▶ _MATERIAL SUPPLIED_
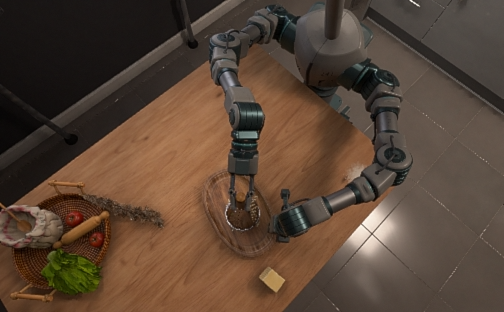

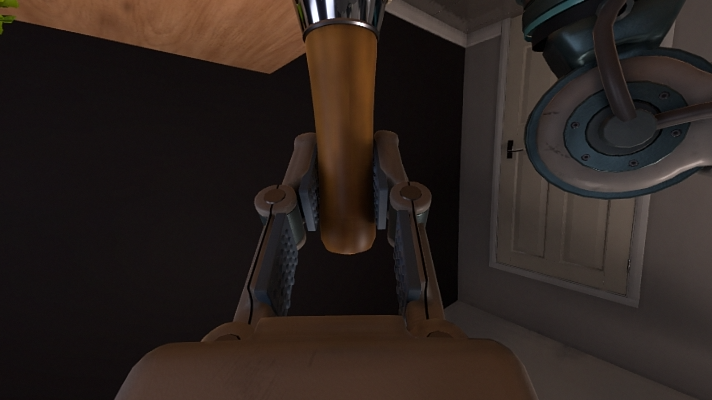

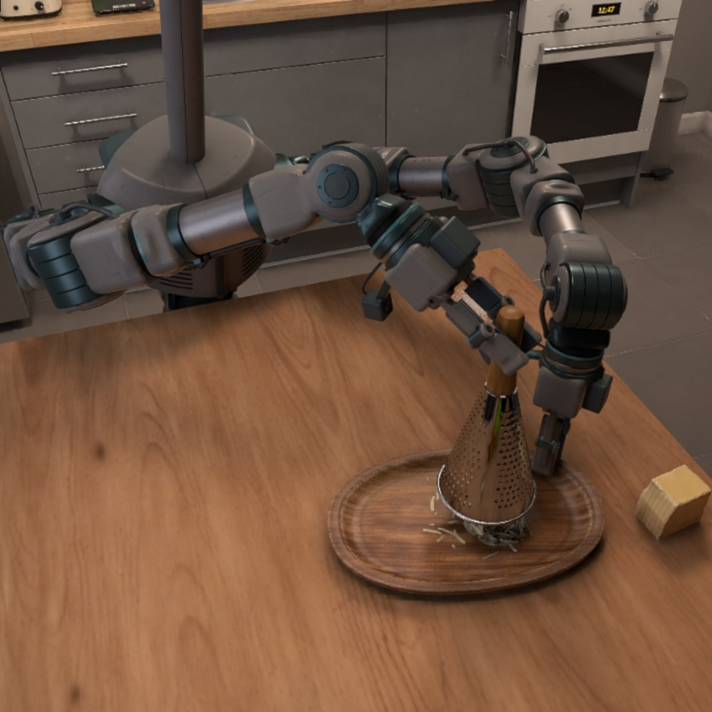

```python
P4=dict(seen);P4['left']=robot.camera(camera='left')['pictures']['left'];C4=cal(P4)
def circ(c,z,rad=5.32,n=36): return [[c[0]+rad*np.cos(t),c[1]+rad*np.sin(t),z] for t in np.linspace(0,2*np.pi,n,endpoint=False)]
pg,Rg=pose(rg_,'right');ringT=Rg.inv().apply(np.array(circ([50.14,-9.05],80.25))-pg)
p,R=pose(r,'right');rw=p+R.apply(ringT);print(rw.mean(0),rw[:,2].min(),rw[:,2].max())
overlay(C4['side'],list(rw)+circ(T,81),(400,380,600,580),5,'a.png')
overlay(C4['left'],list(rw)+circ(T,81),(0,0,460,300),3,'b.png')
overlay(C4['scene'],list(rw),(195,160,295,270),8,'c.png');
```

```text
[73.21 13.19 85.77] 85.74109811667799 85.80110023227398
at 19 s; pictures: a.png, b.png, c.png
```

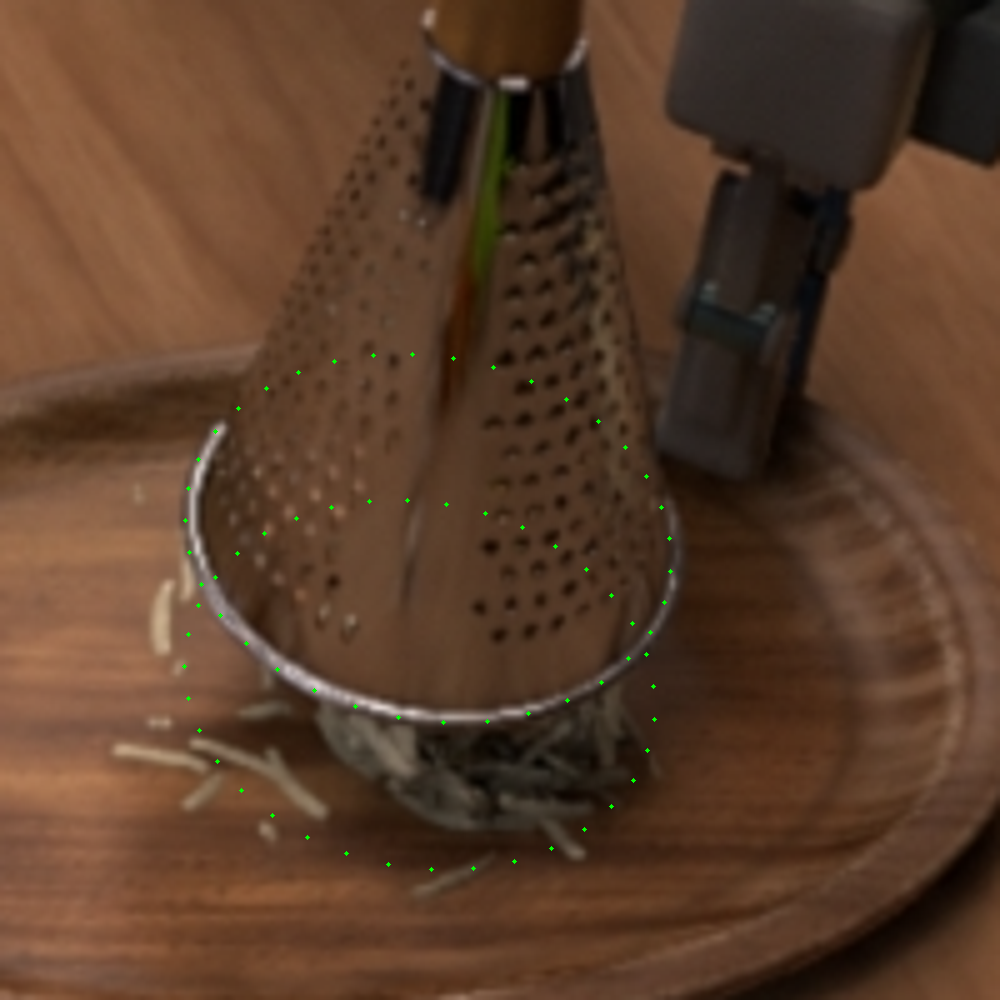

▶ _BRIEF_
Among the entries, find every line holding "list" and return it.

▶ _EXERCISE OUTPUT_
overlay(C4['side'],list(rw)+circ(T,81),(400,380,600,580),5,'a.png')
overlay(C4['left'],list(rw)+circ(T,81),(0,0,460,300),3,'b.png')
overlay(C4['scene'],list(rw),(195,160,295,270),8,'c.png');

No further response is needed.